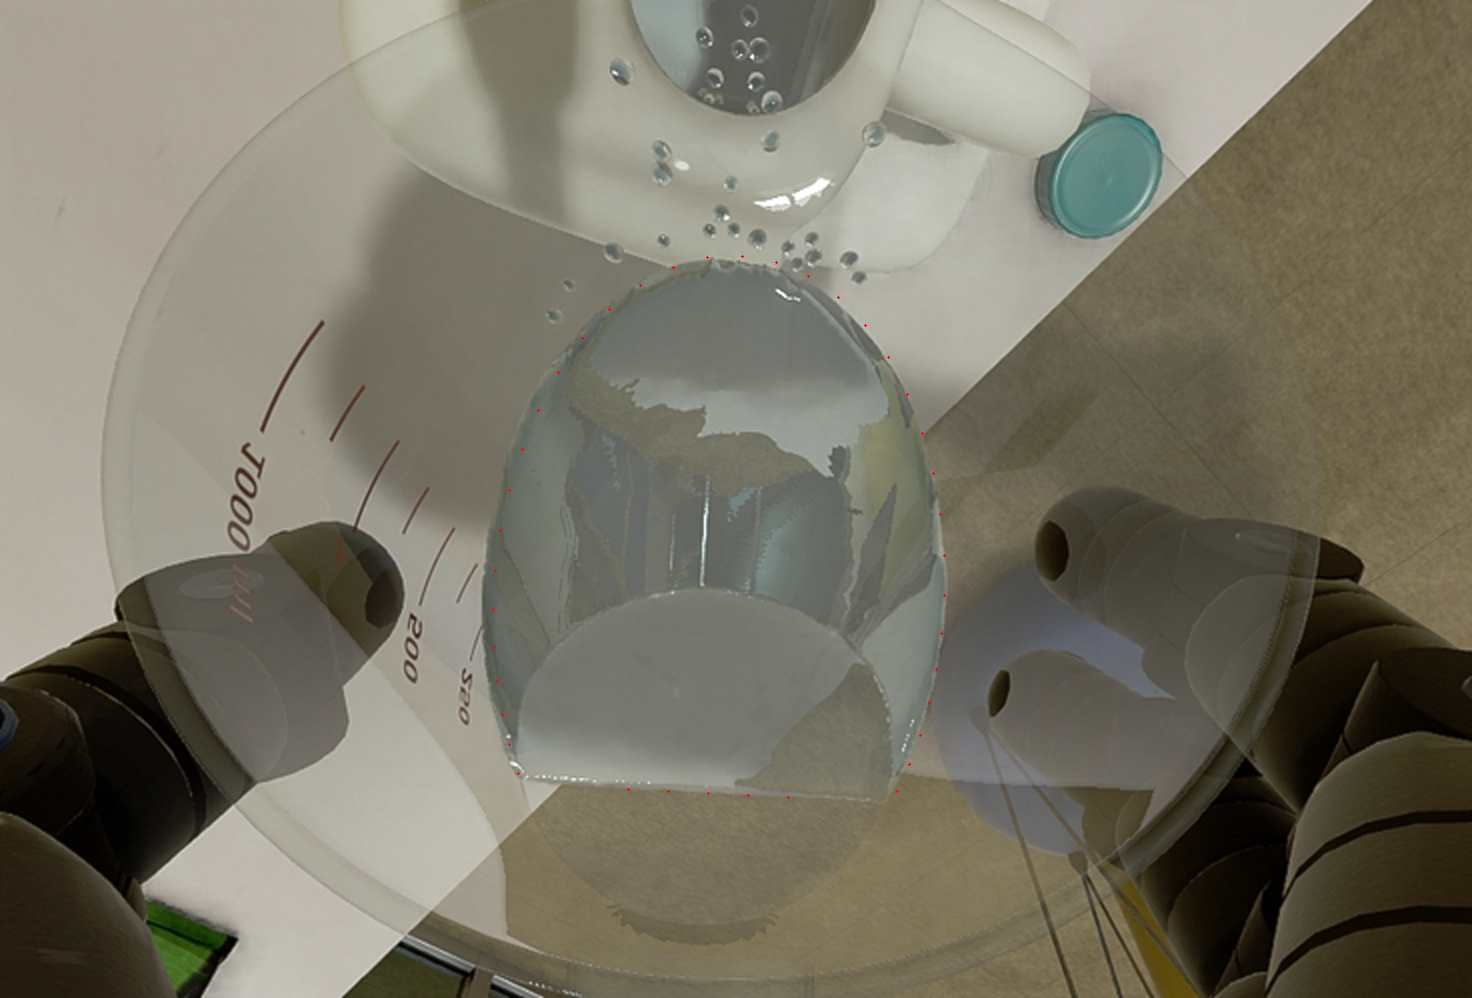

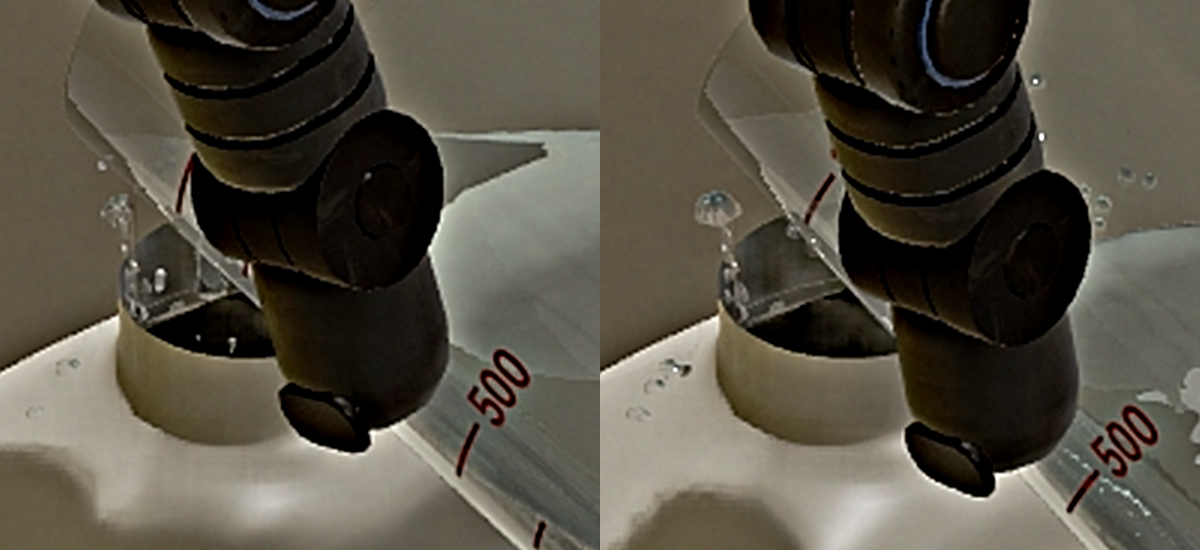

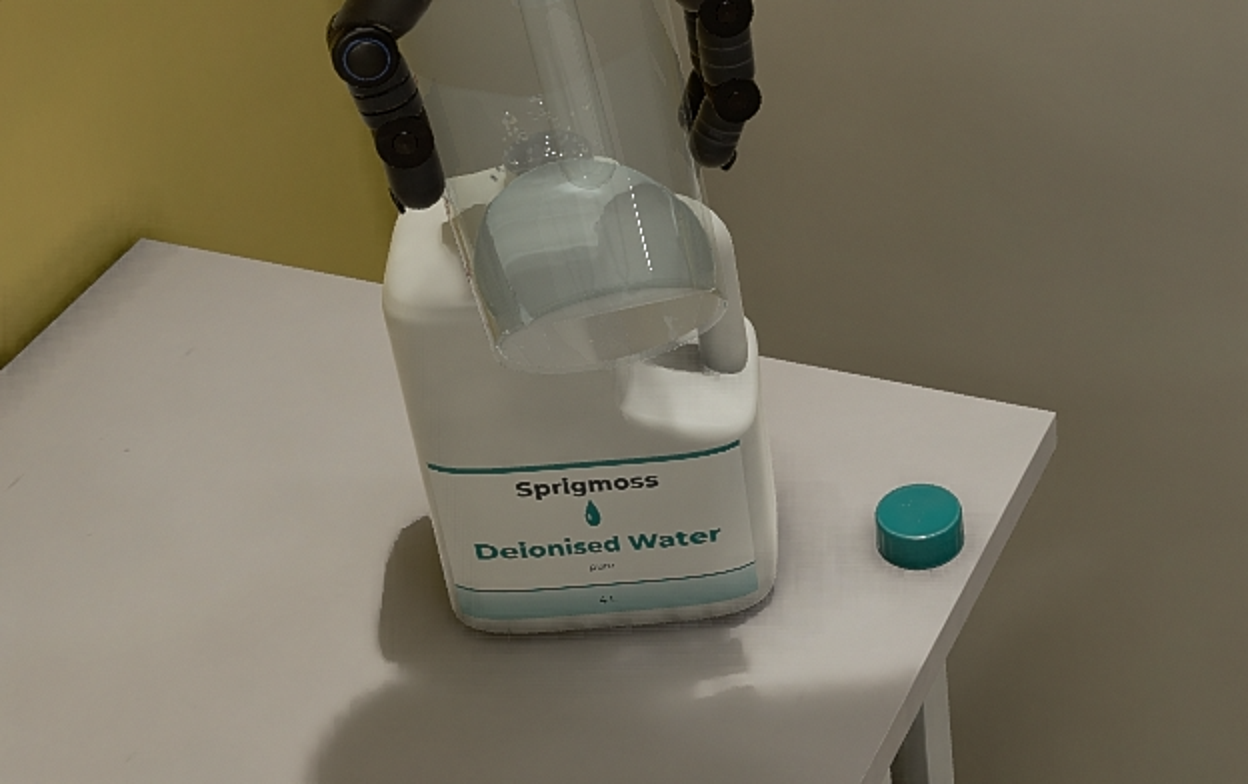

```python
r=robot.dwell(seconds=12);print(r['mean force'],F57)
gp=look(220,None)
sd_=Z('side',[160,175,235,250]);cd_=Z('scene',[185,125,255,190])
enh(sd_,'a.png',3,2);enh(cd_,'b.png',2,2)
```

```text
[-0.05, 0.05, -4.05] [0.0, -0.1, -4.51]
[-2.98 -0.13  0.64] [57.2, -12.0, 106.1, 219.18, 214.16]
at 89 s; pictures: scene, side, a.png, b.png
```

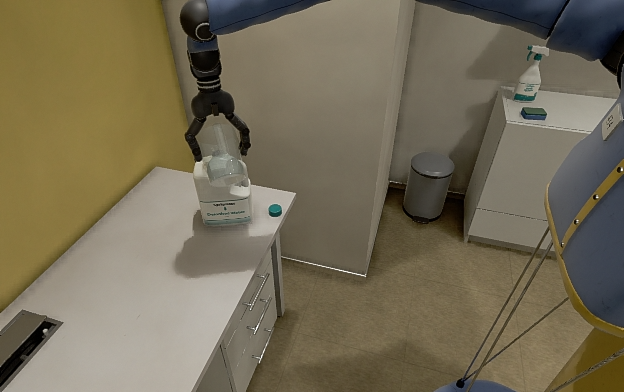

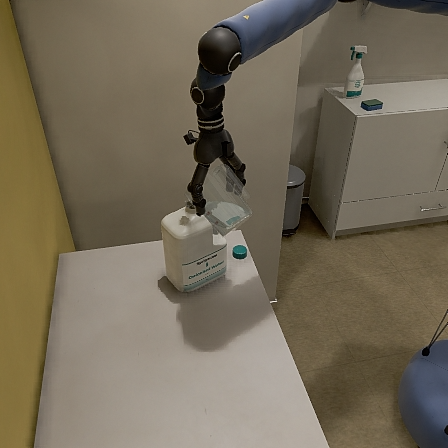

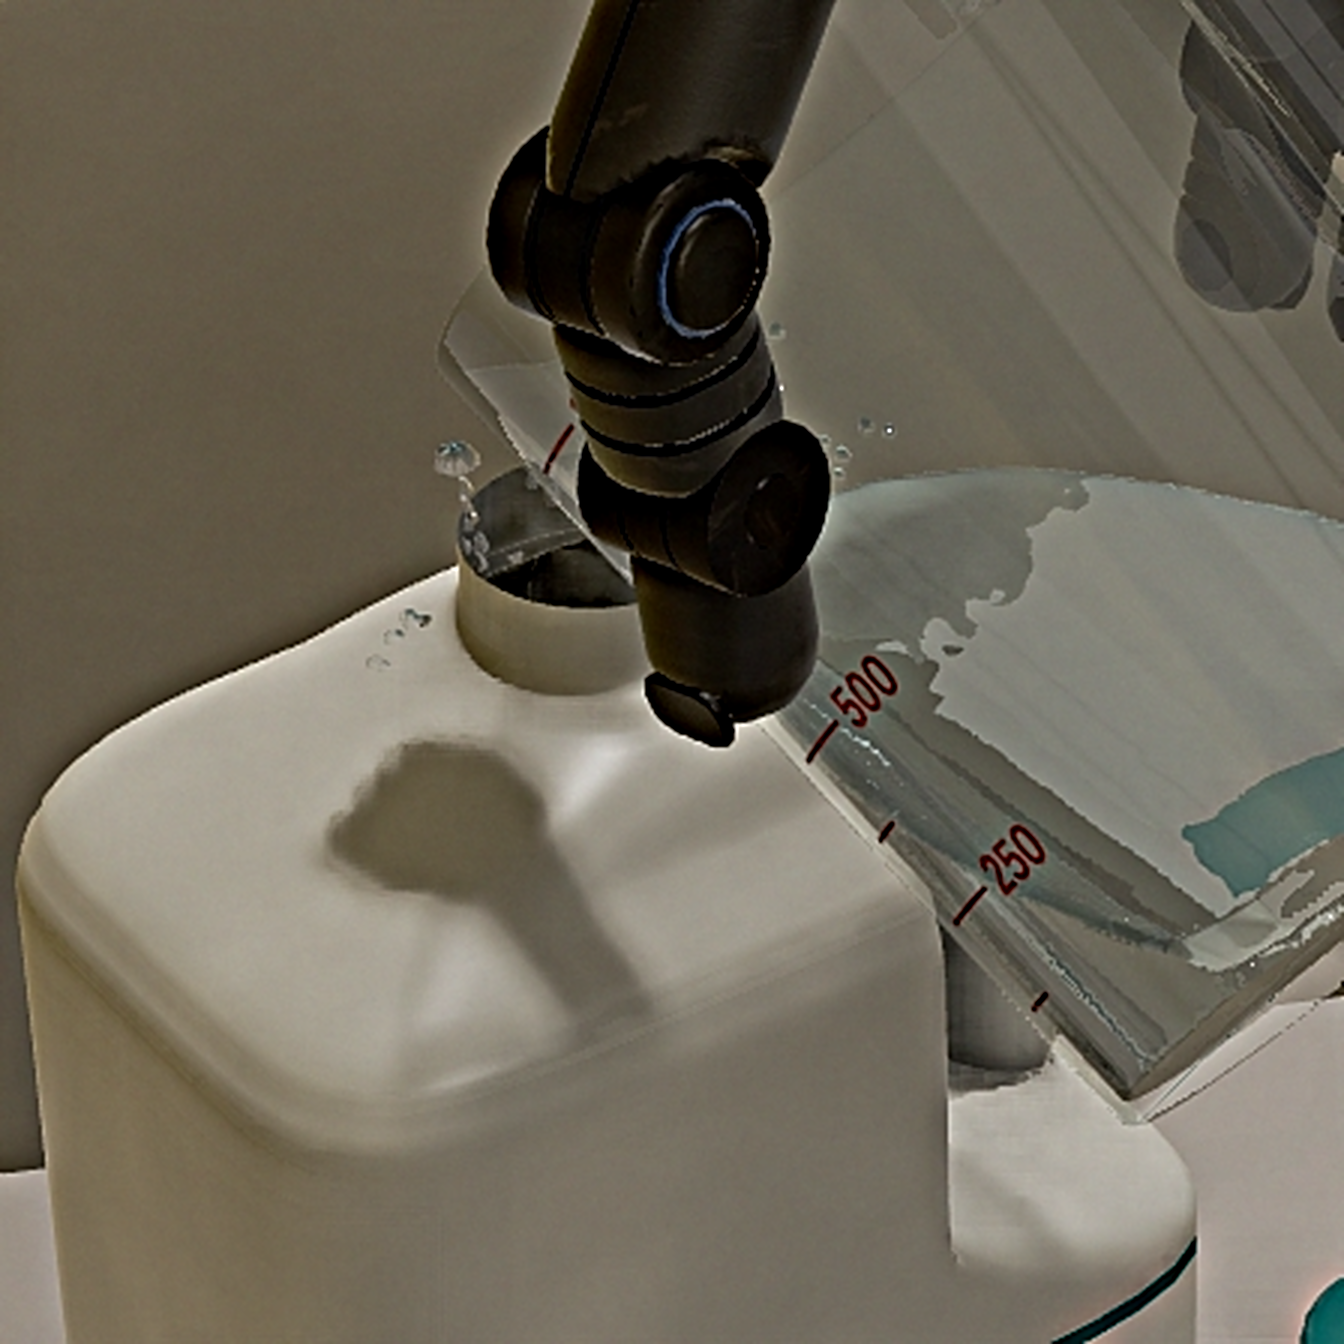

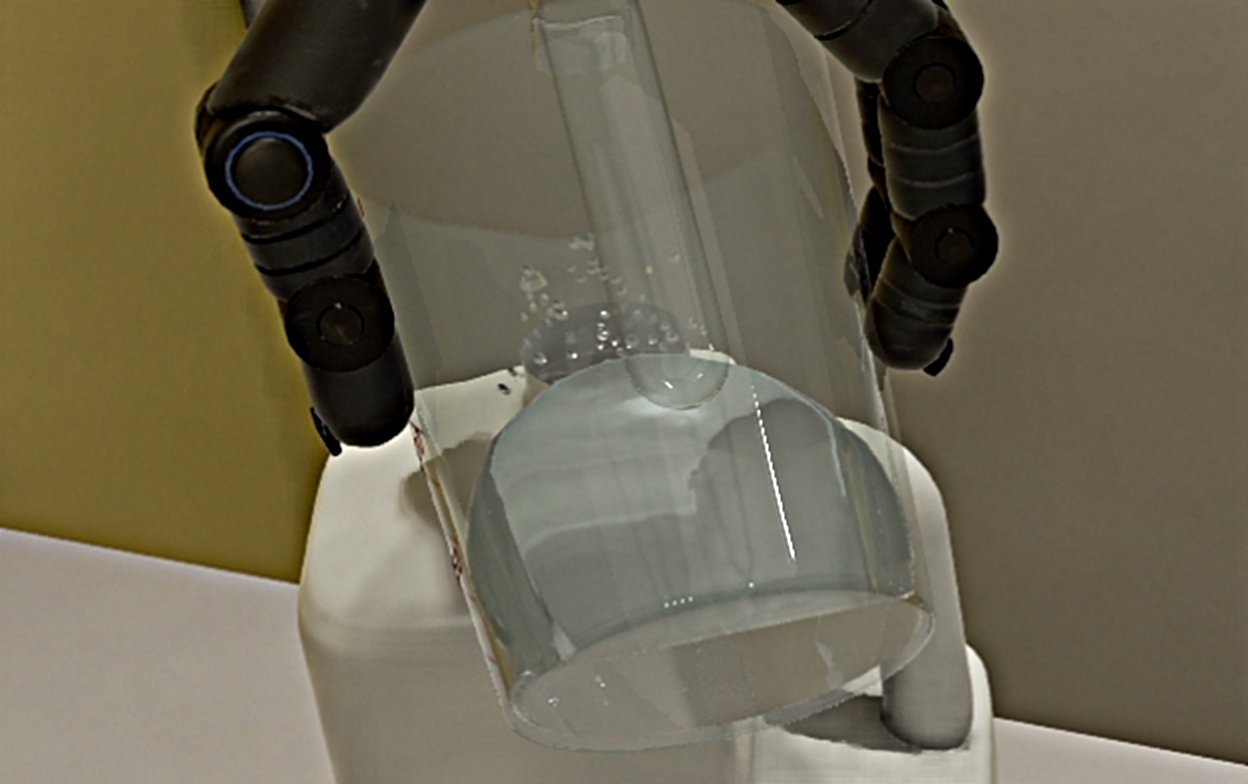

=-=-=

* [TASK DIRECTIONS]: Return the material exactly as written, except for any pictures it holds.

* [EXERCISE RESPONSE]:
```python
r=robot.dwell(seconds=12);print(r['mean force'],F57)
gp=look(220,None)
sd_=Z('side',[160,175,235,250]);cd_=Z('scene',[185,125,255,190])
enh(sd_,'a.png',3,2);enh(cd_,'b.png',2,2)
```

```text
[-0.05, 0.05, -4.05] [0.0, -0.1, -4.51]
[-2.98 -0.13  0.64] [57.2, -12.0, 106.1, 219.18, 214.16]
at 89 s; pictures: scene, side, a.png, b.png
```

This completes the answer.